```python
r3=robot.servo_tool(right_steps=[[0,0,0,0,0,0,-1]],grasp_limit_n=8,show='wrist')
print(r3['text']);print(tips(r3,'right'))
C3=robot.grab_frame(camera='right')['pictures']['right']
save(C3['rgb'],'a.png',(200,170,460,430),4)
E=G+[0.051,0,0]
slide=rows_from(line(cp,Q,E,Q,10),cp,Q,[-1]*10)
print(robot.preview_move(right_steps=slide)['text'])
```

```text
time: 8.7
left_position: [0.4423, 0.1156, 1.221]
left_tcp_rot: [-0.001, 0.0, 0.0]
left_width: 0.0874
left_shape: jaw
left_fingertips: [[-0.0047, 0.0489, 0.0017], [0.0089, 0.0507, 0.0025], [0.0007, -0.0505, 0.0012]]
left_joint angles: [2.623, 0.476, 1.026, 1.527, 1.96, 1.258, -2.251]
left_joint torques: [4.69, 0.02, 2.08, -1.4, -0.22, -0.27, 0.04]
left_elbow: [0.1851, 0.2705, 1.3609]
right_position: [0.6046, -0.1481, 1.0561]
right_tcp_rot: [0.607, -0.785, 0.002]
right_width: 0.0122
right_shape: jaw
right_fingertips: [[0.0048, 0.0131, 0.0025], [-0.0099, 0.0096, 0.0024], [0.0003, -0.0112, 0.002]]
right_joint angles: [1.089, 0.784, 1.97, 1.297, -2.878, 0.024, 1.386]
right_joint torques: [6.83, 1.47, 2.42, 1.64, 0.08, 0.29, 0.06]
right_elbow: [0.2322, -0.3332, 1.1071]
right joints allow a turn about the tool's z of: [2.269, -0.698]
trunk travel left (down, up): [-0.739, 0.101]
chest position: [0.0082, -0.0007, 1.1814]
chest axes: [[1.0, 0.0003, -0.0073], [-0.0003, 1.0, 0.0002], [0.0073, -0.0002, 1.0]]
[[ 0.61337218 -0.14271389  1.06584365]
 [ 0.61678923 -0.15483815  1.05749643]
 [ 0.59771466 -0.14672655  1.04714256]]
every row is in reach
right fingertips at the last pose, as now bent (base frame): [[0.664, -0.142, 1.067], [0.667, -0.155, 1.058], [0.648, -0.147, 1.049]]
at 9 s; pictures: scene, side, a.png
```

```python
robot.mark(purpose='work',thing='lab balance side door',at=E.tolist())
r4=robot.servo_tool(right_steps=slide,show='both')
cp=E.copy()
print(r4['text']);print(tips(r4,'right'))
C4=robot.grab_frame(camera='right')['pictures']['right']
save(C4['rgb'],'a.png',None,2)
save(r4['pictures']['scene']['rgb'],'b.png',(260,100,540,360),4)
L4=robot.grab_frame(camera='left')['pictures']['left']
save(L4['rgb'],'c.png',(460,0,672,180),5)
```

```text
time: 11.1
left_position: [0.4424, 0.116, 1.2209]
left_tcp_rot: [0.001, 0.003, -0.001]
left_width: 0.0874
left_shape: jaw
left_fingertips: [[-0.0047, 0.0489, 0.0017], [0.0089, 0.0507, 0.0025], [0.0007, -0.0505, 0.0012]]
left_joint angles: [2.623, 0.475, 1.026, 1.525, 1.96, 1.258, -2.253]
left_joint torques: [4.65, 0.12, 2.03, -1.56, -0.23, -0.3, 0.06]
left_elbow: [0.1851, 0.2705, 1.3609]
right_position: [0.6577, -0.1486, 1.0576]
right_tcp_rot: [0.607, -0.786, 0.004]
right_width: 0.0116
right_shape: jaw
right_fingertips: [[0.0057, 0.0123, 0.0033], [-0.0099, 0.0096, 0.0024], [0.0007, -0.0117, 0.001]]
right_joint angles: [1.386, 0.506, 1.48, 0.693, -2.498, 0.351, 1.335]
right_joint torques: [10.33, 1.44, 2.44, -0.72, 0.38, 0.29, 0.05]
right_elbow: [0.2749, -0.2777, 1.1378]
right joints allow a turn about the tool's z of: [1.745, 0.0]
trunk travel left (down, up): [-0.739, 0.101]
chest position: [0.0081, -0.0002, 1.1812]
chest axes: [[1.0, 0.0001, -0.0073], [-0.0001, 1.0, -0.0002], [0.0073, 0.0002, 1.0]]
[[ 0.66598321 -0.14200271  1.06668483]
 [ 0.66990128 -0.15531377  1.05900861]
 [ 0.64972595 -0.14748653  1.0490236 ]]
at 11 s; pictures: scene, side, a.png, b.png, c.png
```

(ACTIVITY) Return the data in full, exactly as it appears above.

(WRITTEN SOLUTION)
```python
r3=robot.servo_tool(right_steps=[[0,0,0,0,0,0,-1]],grasp_limit_n=8,show='wrist')
print(r3['text']);print(tips(r3,'right'))
C3=robot.grab_frame(camera='right')['pictures']['right']
save(C3['rgb'],'a.png',(200,170,460,430),4)
E=G+[0.051,0,0]
slide=rows_from(line(cp,Q,E,Q,10),cp,Q,[-1]*10)
print(robot.preview_move(right_steps=slide)['text'])
```

```text
time: 8.7
left_position: [0.4423, 0.1156, 1.221]
left_tcp_rot: [-0.001, 0.0, 0.0]
left_width: 0.0874
left_shape: jaw
left_fingertips: [[-0.0047, 0.0489, 0.0017], [0.0089, 0.0507, 0.0025], [0.0007, -0.0505, 0.0012]]
left_joint angles: [2.623, 0.476, 1.026, 1.527, 1.96, 1.258, -2.251]
left_joint torques: [4.69, 0.02, 2.08, -1.4, -0.22, -0.27, 0.04]
left_elbow: [0.1851, 0.2705, 1.3609]
right_position: [0.6046, -0.1481, 1.0561]
right_tcp_rot: [0.607, -0.785, 0.002]
right_width: 0.0122
right_shape: jaw
right_fingertips: [[0.0048, 0.0131, 0.0025], [-0.0099, 0.0096, 0.0024], [0.0003, -0.0112, 0.002]]
right_joint angles: [1.089, 0.784, 1.97, 1.297, -2.878, 0.024, 1.386]
right_joint torques: [6.83, 1.47, 2.42, 1.64, 0.08, 0.29, 0.06]
right_elbow: [0.2322, -0.3332, 1.1071]
right joints allow a turn about the tool's z of: [2.269, -0.698]
trunk travel left (down, up): [-0.739, 0.101]
chest position: [0.0082, -0.0007, 1.1814]
chest axes: [[1.0, 0.0003, -0.0073], [-0.0003, 1.0, 0.0002], [0.0073, -0.0002, 1.0]]
[[ 0.61337218 -0.14271389  1.06584365]
 [ 0.61678923 -0.15483815  1.05749643]
 [ 0.59771466 -0.14672655  1.04714256]]
every row is in reach
right fingertips at the last pose, as now bent (base frame): [[0.664, -0.142, 1.067], [0.667, -0.155, 1.058], [0.648, -0.147, 1.049]]
at 9 s; pictures: scene, side, a.png
```

```python
robot.mark(purpose='work',thing='lab balance side door',at=E.tolist())
r4=robot.servo_tool(right_steps=slide,show='both')
cp=E.copy()
print(r4['text']);print(tips(r4,'right'))
C4=robot.grab_frame(camera='right')['pictures']['right']
save(C4['rgb'],'a.png',None,2)
save(r4['pictures']['scene']['rgb'],'b.png',(260,100,540,360),4)
L4=robot.grab_frame(camera='left')['pictures']['left']
save(L4['rgb'],'c.png',(460,0,672,180),5)
```

```text
time: 11.1
left_position: [0.4424, 0.116, 1.2209]
left_tcp_rot: [0.001, 0.003, -0.001]
left_width: 0.0874
left_shape: jaw
left_fingertips: [[-0.0047, 0.0489, 0.0017], [0.0089, 0.0507, 0.0025], [0.0007, -0.0505, 0.0012]]
left_joint angles: [2.623, 0.475, 1.026, 1.525, 1.96, 1.258, -2.253]
left_joint torques: [4.65, 0.12, 2.03, -1.56, -0.23, -0.3, 0.06]
left_elbow: [0.1851, 0.2705, 1.3609]
right_position: [0.6577, -0.1486, 1.0576]
right_tcp_rot: [0.607, -0.786, 0.004]
right_width: 0.0116
right_shape: jaw
right_fingertips: [[0.0057, 0.0123, 0.0033], [-0.0099, 0.0096, 0.0024], [0.0007, -0.0117, 0.001]]
right_joint angles: [1.386, 0.506, 1.48, 0.693, -2.498, 0.351, 1.335]
right_joint torques: [10.33, 1.44, 2.44, -0.72, 0.38, 0.29, 0.05]
right_elbow: [0.2749, -0.2777, 1.1378]
right joints allow a turn about the tool's z of: [1.745, 0.0]
trunk travel left (down, up): [-0.739, 0.101]
chest position: [0.0081, -0.0002, 1.1812]
chest axes: [[1.0, 0.0001, -0.0073], [-0.0001, 1.0, -0.0002], [0.0073, 0.0002, 1.0]]
[[ 0.66598321 -0.14200271  1.06668483]
 [ 0.66990128 -0.15531377  1.05900861]
 [ 0.64972595 -0.14748653  1.0490236 ]]
at 11 s; pictures: scene, side, a.png, b.png, c.png
```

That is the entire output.